Are you using Lightning Source to print your books? If so, Amazon would like to make you a pleasant little offer: switch to BookSurge (with a resulting decrease in quality and increase in costs) or Amazon will stop selling your books. Restaurant owners would find this sort of offer quite familiar.
We don’t print our books on demand, but this story feels like history repeating itself. After several years as a special order customer on an equal footing with any bookstore, Amazon stopped selling our books over 5 years ago when we wouldn’t agree to their demand for better terms and monthly fees. Now a new group of publishers is being squeezed by Amazon, and they’ll have to decide whether to pay up.

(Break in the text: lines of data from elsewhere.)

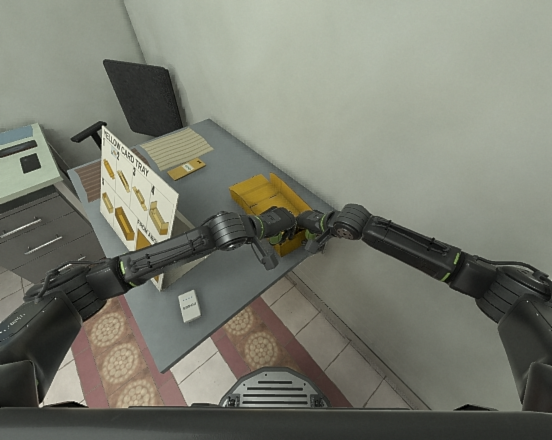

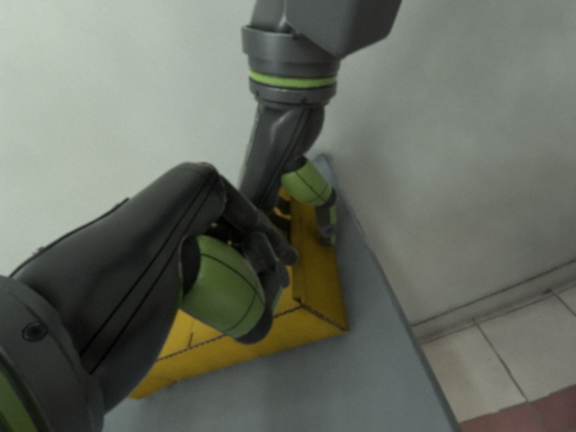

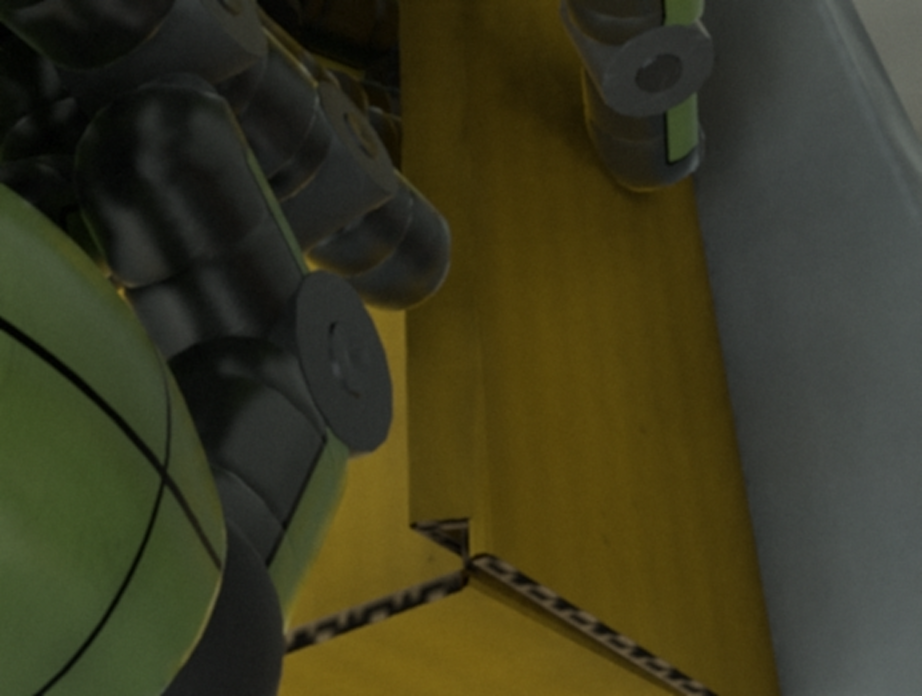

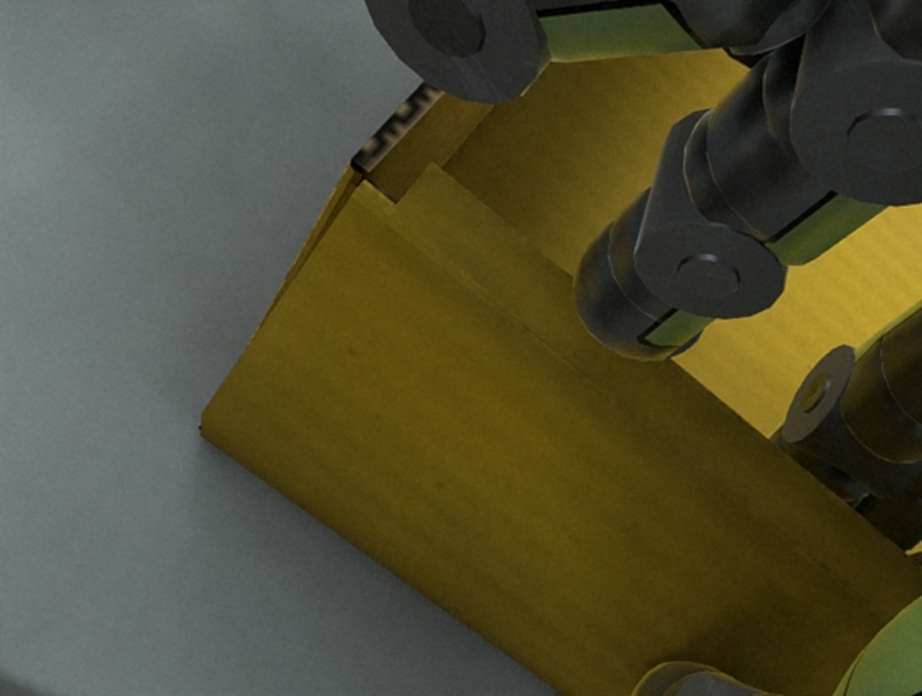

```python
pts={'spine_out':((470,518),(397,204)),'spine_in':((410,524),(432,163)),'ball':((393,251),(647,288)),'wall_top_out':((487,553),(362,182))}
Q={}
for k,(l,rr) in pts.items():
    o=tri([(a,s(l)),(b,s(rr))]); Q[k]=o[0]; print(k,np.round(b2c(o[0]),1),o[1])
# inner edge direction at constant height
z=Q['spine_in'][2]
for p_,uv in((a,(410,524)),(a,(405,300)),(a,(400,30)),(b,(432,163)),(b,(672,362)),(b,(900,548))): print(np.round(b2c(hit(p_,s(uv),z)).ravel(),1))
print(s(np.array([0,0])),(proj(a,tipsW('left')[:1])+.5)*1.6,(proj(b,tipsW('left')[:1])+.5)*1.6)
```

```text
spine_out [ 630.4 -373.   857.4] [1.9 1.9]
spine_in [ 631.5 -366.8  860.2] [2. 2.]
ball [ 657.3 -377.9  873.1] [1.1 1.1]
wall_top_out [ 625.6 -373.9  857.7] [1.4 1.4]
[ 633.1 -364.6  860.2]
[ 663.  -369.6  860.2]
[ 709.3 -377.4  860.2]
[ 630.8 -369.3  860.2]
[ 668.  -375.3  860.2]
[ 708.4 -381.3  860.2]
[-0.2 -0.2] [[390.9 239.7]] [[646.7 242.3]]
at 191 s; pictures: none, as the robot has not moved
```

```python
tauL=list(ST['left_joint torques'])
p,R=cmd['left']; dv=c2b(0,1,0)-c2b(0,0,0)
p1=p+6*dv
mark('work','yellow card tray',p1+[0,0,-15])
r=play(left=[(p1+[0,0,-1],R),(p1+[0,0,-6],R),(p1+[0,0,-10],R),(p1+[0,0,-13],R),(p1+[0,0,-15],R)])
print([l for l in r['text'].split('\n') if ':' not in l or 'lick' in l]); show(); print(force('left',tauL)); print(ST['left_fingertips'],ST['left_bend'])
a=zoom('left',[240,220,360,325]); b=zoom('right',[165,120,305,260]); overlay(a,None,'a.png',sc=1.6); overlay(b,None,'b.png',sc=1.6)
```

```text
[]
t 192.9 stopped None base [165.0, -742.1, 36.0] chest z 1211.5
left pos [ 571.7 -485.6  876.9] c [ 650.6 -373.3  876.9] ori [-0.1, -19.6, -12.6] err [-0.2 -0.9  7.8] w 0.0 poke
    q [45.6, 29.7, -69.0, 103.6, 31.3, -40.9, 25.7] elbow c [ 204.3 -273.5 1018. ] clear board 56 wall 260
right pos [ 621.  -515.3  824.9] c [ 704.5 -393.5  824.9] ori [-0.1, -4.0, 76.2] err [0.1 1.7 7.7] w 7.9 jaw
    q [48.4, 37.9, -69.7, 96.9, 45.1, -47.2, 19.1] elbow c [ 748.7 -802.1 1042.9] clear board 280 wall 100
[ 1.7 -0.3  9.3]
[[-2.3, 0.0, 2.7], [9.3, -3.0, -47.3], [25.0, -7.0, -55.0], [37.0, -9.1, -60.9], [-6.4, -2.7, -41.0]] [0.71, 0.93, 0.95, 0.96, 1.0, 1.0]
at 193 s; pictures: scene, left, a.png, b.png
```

The common business logic for publishers has been to offer better terms to the biggest customers, whether that’s chain stores, distributors, or Amazon. As the chains prospered and the independent bookstores closed, publishers failed to see that their discriminatory pricing was inevitably leading to a consolidation in their customer base. Worse, they failed to see that consolidation in their customer base put them at far greater risk when their remaining large customers demanded steeper discounts, or went bankrupt, or decided to become the publishers’ supplier as well. The publishers helped create the current power relationship that now allows a bookseller to demand control over who publishers contract with to print their books. Insisting that small customers be treated on the same terms as large customers requires placing long-term interests over short-term fears, but it could prevent further confusion in the power relationship that should rightfully place publishers on top.